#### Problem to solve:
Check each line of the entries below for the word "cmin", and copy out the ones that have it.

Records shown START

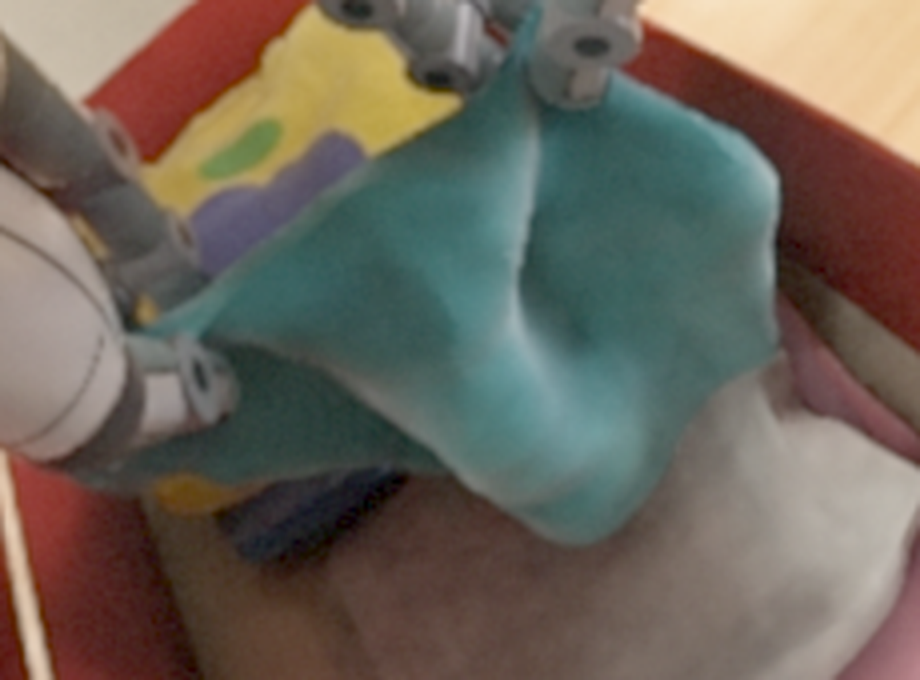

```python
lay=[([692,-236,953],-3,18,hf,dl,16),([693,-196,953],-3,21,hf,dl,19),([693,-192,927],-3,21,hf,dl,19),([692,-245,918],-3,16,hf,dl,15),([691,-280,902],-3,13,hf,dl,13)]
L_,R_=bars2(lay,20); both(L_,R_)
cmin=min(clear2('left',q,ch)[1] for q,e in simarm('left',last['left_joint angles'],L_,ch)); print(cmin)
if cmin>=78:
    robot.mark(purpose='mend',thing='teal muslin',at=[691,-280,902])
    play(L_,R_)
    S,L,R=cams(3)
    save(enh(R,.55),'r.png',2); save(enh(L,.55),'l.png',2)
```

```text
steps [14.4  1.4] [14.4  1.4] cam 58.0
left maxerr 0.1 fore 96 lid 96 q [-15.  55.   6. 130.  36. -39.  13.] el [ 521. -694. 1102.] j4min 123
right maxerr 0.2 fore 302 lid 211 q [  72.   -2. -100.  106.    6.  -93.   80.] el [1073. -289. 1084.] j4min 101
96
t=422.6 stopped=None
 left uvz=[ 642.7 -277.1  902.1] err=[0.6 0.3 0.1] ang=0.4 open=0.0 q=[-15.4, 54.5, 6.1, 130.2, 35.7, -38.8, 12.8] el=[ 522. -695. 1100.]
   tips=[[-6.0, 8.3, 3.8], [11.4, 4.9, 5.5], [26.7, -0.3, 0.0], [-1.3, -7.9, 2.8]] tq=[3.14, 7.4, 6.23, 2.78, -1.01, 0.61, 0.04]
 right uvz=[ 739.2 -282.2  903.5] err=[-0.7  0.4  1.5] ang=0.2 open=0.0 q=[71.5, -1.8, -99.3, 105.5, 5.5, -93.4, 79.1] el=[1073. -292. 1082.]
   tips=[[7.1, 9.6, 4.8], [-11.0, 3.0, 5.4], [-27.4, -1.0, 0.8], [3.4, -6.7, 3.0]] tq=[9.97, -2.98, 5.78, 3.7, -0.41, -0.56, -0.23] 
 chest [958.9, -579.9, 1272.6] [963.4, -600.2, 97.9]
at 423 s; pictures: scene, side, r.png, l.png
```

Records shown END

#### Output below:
cmin=min(clear2('left',q,ch)[1] for q,e in simarm('left',last['left_joint angles'],L_,ch)); print(cmin)
if cmin>=78:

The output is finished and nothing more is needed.